Feedback is an indespensible part of any system especially so in healthcare. But such feedback is almost nonexistant in societies such as India. A medical intern has no way of getting his experiences and ideas reach the head of the department. A nurse has no way of conveying her concerns to the hospital management.
While I working as a resident at a hospital in India, an intern narrated an interesting experience from his rotation in the Gynaecology Ward. He was posted in the Family Planning Division which provides contaceptive counselling and care, and one of the services it provides is insertion of Intra Uterine Contaceptive Devices (IUD’s). These are small – usually copper containing devices which are inserted into the uterus and prevent pregnancy from occuring. This method of contraception is promoted by the government and they offer a small financial incentive to eligible women who come in for this method of contraception.

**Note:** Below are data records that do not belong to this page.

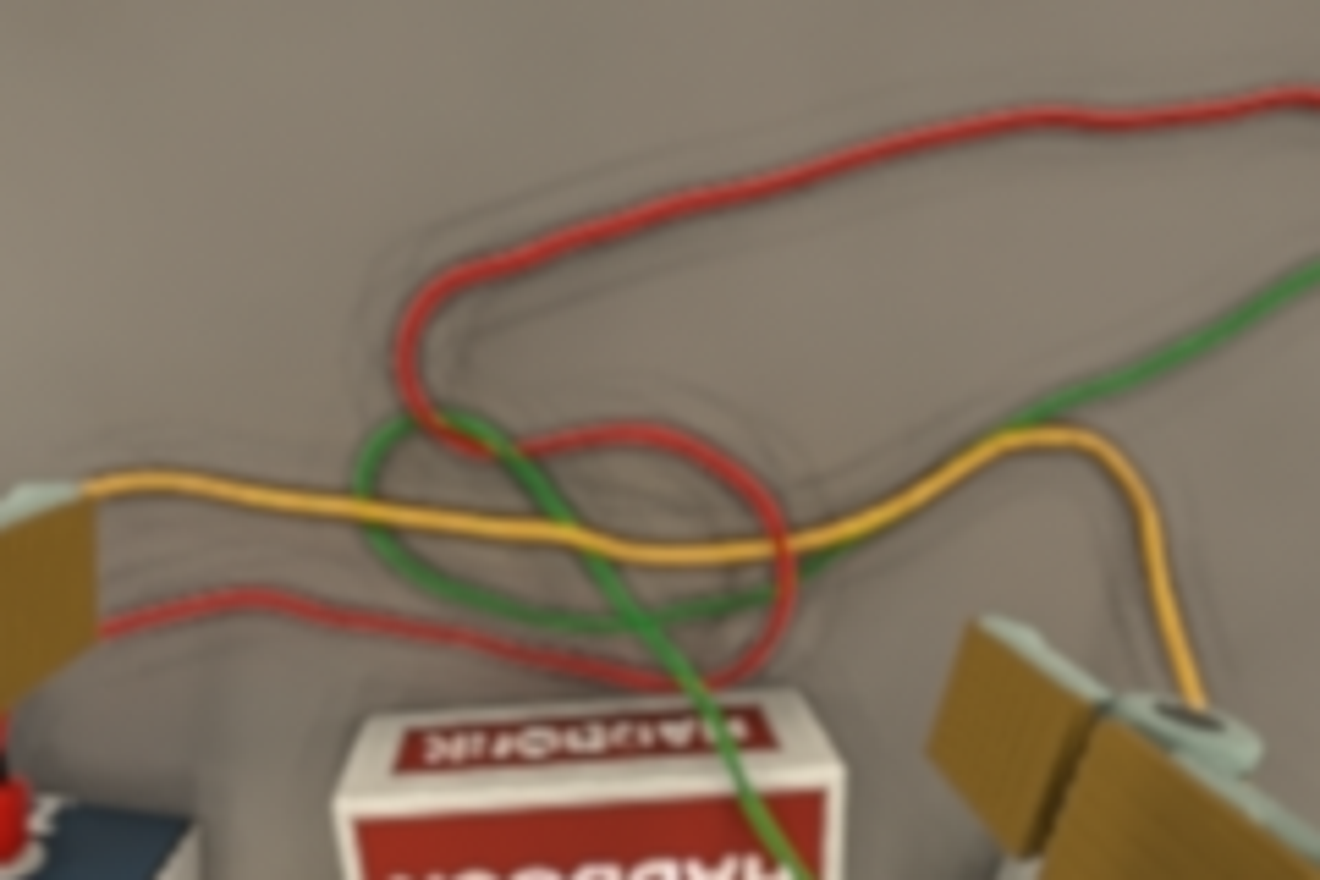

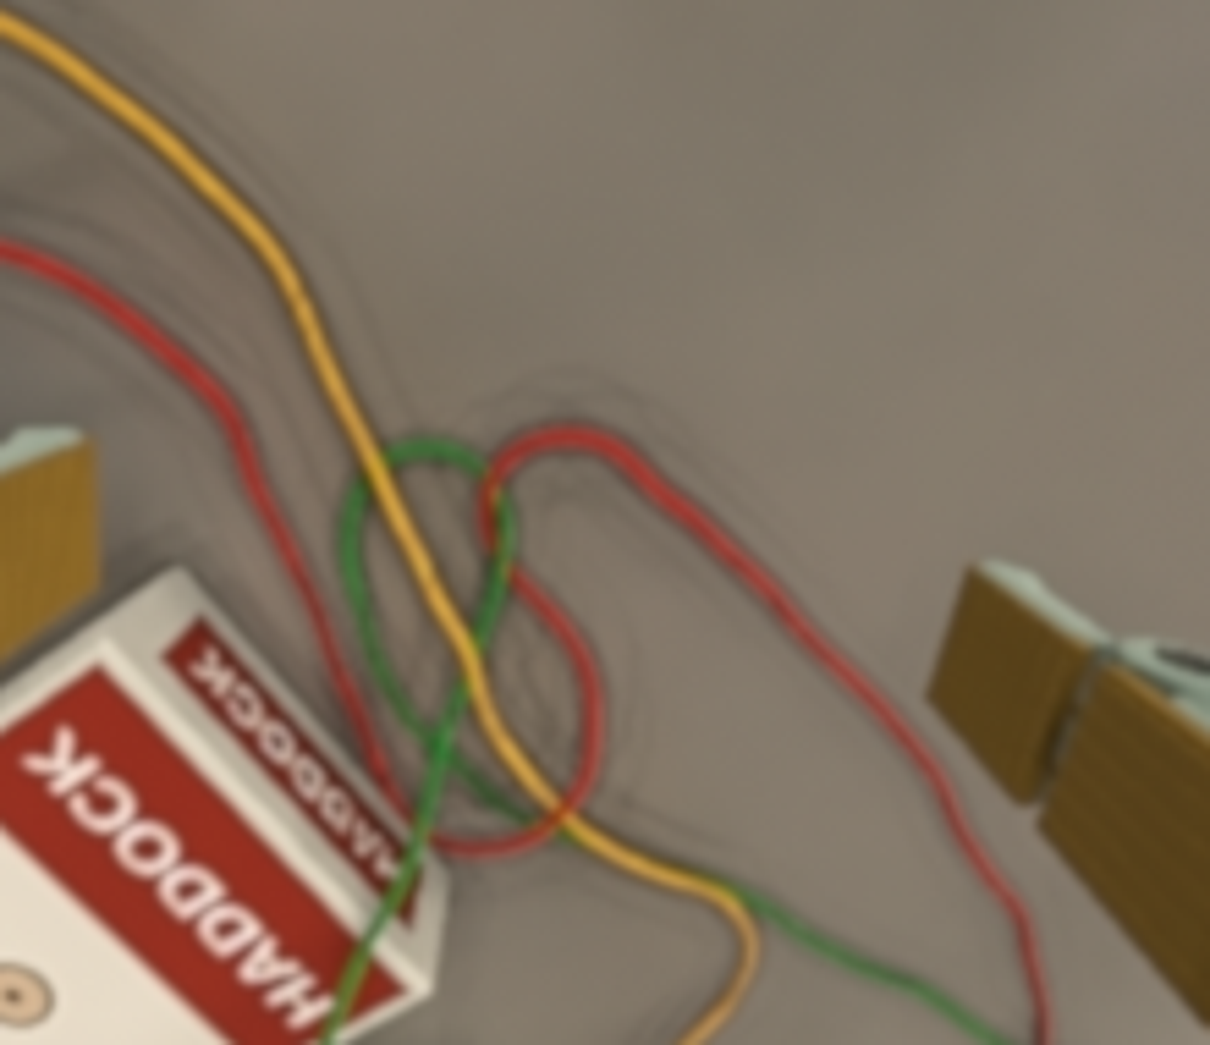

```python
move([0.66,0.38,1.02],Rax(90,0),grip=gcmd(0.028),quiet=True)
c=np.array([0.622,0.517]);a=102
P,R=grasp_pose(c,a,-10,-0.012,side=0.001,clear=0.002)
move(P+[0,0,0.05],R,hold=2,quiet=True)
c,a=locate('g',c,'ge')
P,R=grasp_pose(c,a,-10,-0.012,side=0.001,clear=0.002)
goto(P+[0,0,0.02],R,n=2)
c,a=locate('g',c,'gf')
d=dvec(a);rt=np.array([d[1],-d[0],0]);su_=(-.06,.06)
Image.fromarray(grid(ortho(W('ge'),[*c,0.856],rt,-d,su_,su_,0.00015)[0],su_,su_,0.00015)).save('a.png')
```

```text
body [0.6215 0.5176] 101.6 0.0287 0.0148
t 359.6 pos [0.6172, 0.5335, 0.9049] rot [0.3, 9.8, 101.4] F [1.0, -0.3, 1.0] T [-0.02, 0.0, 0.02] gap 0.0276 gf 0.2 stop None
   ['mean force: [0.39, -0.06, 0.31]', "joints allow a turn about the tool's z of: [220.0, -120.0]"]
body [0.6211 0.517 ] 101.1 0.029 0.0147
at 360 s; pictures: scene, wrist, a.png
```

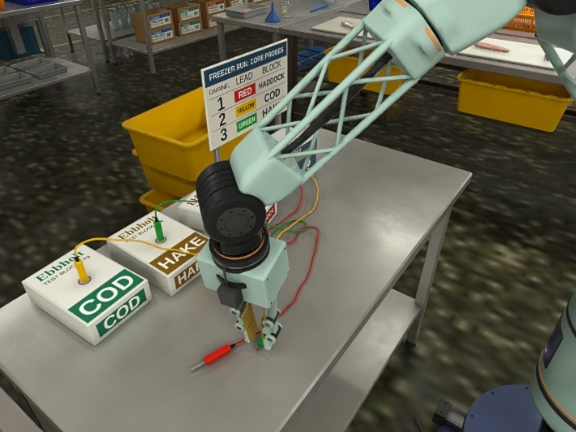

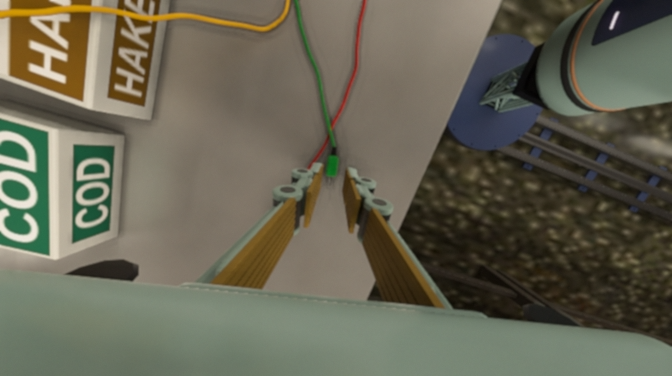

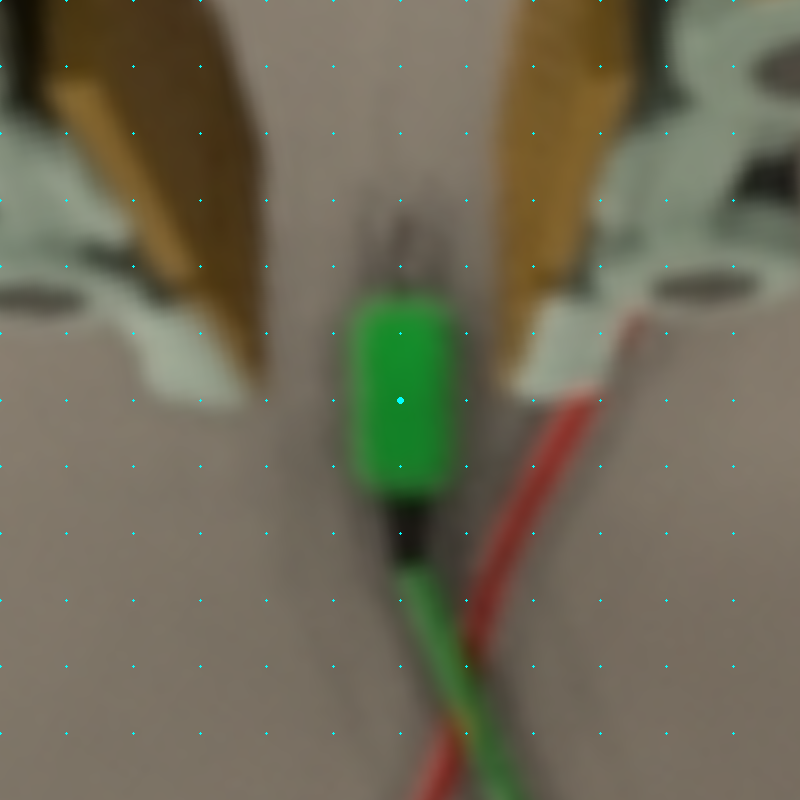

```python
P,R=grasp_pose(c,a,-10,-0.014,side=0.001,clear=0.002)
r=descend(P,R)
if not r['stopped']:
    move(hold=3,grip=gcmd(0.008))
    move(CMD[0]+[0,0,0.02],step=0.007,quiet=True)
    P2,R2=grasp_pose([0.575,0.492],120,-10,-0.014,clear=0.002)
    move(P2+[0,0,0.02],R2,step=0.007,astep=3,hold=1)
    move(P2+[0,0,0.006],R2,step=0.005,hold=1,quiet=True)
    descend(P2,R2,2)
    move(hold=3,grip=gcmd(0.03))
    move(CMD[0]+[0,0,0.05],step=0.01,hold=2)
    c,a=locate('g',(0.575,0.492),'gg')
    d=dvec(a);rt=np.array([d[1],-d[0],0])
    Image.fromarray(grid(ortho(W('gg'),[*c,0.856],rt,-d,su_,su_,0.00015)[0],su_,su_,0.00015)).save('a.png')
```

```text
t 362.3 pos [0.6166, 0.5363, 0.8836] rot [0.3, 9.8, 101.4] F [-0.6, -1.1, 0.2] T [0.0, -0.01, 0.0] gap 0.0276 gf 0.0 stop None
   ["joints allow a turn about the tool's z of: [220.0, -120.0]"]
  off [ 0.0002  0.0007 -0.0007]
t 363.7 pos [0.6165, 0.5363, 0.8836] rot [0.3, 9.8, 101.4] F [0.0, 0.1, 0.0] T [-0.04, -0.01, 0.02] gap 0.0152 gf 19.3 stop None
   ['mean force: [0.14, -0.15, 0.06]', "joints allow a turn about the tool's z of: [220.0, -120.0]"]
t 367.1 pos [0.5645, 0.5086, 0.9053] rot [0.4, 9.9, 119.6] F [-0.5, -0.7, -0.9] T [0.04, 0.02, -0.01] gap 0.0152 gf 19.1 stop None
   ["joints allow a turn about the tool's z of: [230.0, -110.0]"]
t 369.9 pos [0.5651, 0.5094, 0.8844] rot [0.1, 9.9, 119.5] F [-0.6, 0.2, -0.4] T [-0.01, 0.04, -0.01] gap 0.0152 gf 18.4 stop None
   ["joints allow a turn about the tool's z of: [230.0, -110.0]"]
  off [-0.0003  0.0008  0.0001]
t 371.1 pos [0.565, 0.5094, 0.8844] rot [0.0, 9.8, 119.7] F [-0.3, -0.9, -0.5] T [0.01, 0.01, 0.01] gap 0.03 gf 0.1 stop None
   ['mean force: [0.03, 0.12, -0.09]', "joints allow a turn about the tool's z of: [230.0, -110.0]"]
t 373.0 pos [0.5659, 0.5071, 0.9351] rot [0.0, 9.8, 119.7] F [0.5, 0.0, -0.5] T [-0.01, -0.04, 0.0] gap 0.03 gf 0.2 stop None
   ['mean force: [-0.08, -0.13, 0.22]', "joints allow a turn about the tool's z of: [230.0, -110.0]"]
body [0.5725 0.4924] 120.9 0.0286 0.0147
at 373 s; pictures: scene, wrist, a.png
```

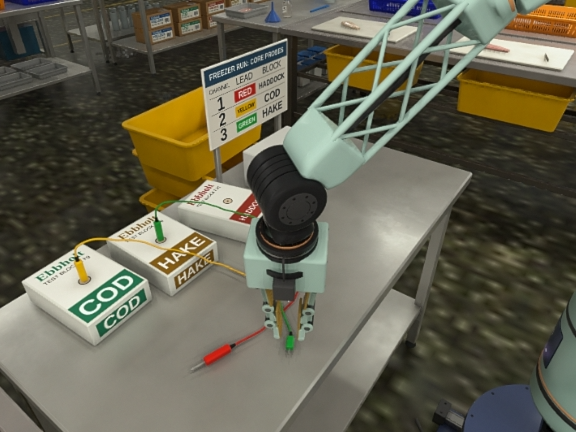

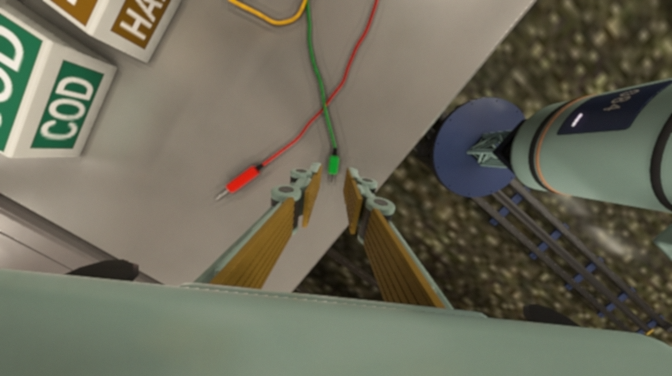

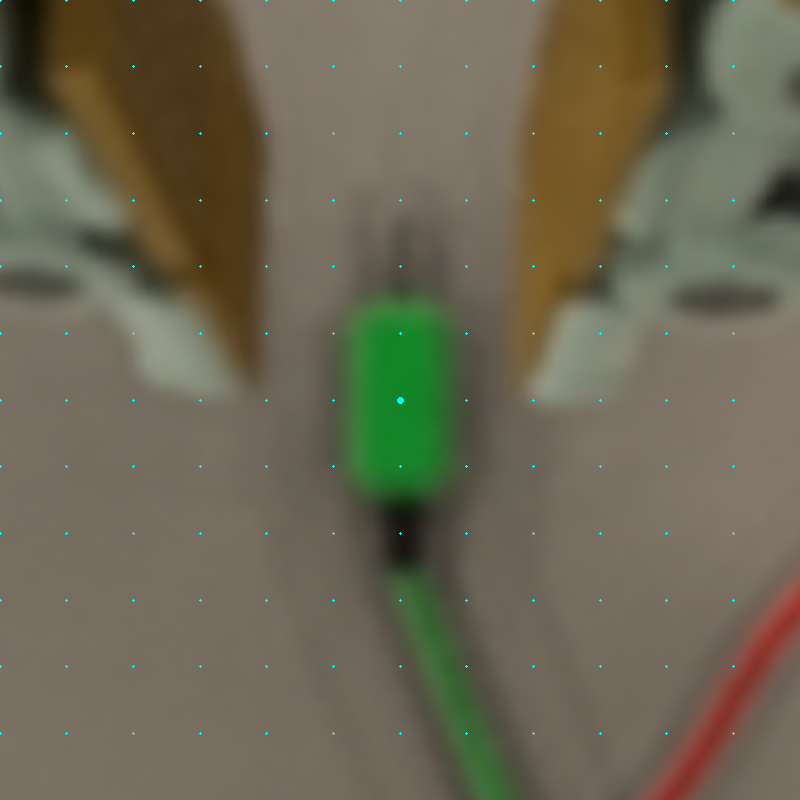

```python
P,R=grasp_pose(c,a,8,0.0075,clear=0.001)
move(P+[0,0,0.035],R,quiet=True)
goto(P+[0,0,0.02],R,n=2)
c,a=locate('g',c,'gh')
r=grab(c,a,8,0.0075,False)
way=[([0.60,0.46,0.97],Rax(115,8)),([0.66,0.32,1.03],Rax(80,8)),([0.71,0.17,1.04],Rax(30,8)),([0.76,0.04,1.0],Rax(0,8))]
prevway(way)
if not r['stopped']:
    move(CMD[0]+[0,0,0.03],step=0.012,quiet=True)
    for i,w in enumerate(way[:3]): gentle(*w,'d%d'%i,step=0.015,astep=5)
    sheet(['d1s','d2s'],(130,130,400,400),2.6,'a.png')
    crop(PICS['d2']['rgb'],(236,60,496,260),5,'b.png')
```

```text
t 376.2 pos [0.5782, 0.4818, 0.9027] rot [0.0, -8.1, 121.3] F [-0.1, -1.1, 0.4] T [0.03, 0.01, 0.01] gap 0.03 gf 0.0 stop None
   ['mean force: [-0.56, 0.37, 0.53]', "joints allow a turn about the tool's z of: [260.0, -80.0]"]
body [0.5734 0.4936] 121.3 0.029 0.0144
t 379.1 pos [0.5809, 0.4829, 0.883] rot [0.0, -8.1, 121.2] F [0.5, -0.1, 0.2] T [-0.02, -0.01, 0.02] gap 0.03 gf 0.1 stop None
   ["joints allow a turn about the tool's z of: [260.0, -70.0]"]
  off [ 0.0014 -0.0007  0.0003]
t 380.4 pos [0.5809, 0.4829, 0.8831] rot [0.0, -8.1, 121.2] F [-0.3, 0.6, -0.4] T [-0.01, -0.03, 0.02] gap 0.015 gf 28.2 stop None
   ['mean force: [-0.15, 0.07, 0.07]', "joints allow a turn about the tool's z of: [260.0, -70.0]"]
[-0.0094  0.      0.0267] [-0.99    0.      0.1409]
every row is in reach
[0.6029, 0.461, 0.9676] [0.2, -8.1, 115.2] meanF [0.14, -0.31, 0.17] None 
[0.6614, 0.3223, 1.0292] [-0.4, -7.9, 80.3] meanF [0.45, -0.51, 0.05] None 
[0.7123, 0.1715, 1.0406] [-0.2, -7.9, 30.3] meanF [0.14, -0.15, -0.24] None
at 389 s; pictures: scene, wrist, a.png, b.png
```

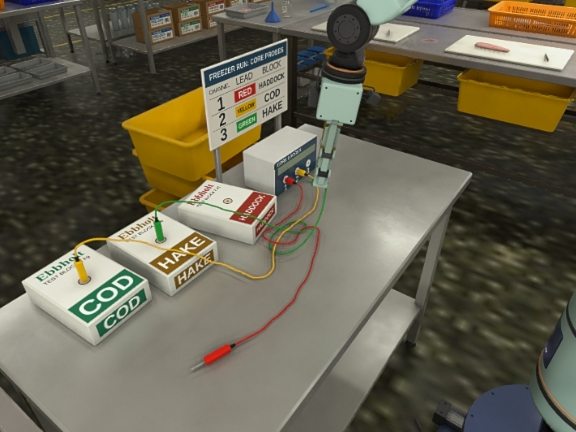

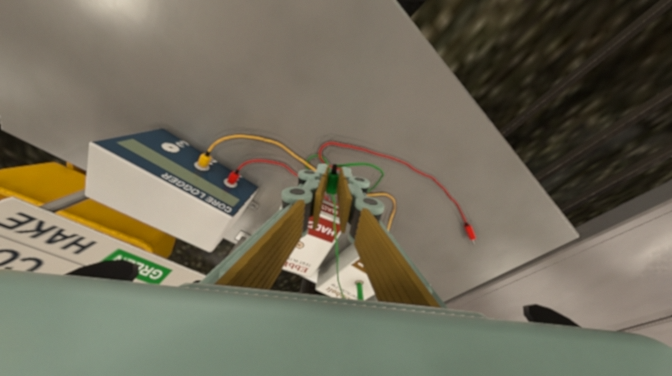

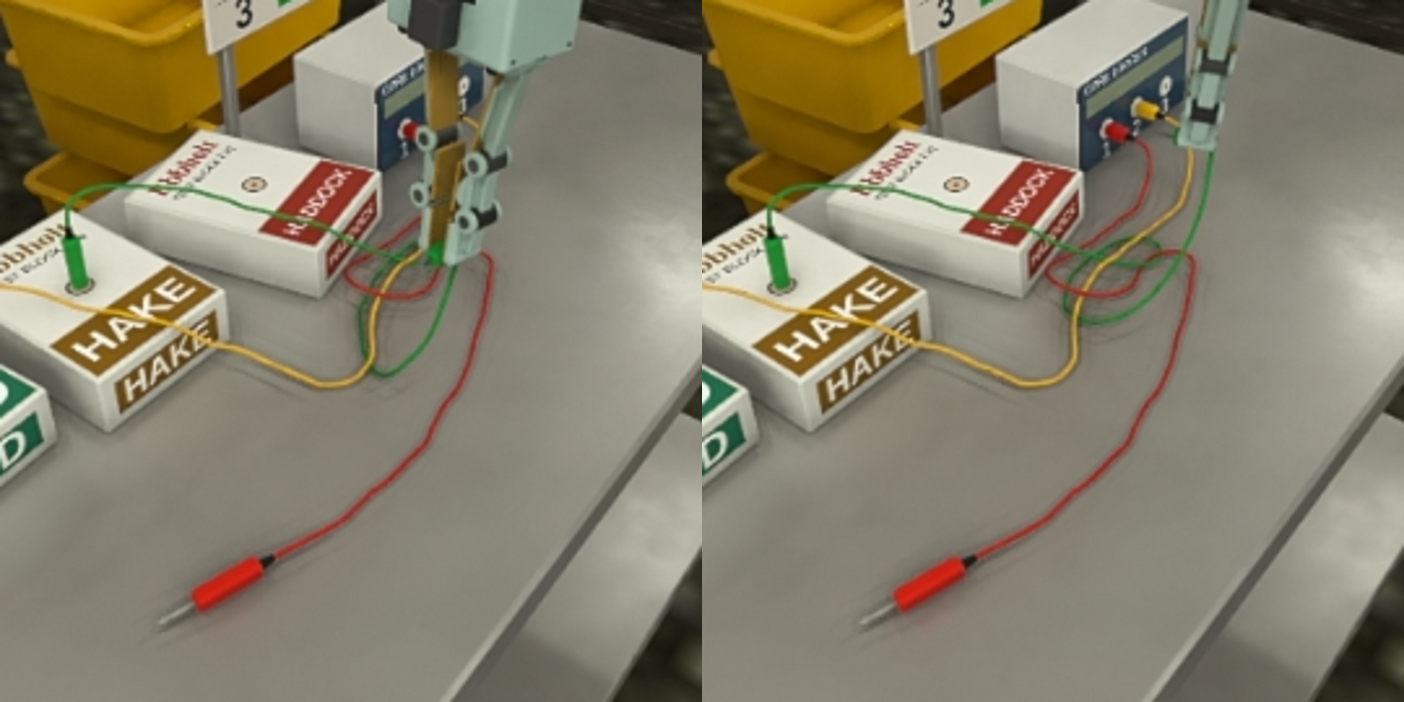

Sometimes during a womans menstural cycle this small copper peice can get dislodged from the uterus and can be expelled through the vagina alongwith the menstrual flow, women are advised to keep track of this and to come in for a new insertion in case they feel it has been expelled. Now this intern noticed that some women kept coming repeatedly saying that the device had come out. It turned out that they come and have it insterted at one clinic then have it removed at another saying that they are either having discomfort because of it or that they desire to get pregnant. And then they return to have it insterted again, cause they keep getting the monetary incentive every time they get it done.
This not only leads to waste of resources but also medical manpower. India does not have an information/registry system in place to keep track of patients so there is no way of determining whether a certain person has received the monetary incentive or not.
What this scenario demonstrates is the need for a common platform where everyone in healthcare – from medical students to nurses to lab workers and professors can present their experiences and raise issues of concern and discuss possible solutions. Even patients should have a forum where they can discuss their concerns in a collaborative and communicative manner with the healthcare body.
The functioning of any system – even the human body, or for that matter any living organism is dependent on a multitude of positive and negative feedback mechanisms. Even the earth and climate depend on feedback. Financial and political systems depend on cycles of feedback. Healthcare cannot even be called a system if feedback mechanisms do not exist.